Es
obvio que en un Estado de Derecho las Fuerzas y Cuerpos de Seguridad tienen
toda la legitimidad para intervenir dentro de la legalidad contra aquellos que,
por una u otra razón, actúan al margen de la misma o alteran el orden público.
Es uno de sus cometidos. Para eso están y para ello se les paga del erario
público, es decir, de nuestros impuestos, como al resto de funcionarios para el
desempeño de sus funciones. Prestan un servicio al pueblo, a toda la ciudadanía,
lo que las diferencia de las existentes en países antidemocráticos donde actúan
al servicio del dictador de turno y, por tanto, contra sus respectivos pueblos.

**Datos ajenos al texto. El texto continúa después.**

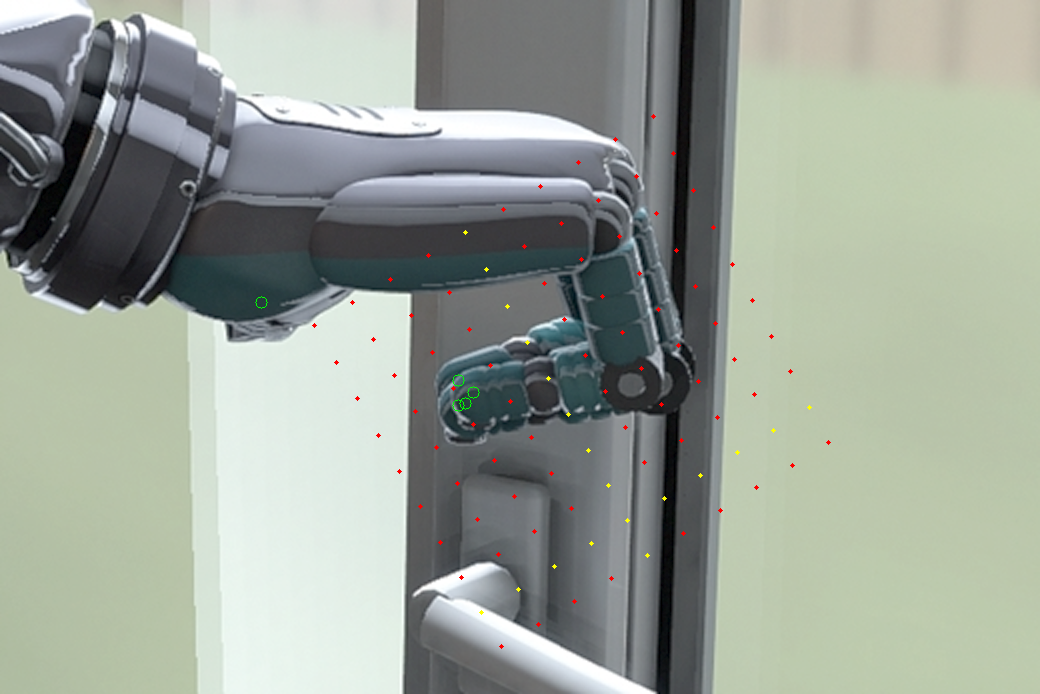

Por el bien común, de entrada, es necesario pues que cuenten con nuestra
colaboración, individual y colectiva, en todas sus actuaciones para corregir
las perversiones de la legalidad que democráticamente nos hemos dado. Pero en
los últimos tiempos se están produciendo demasiados espectáculos deplorables en
los que, de forma irresponsable, algunos pretenden empañar las actuaciones
policiales tachándolas de inadecuadas, lo que provoca un malestar generalizado
en las mismas que, en definitiva, perjudica a nuestra convivencia pacífica.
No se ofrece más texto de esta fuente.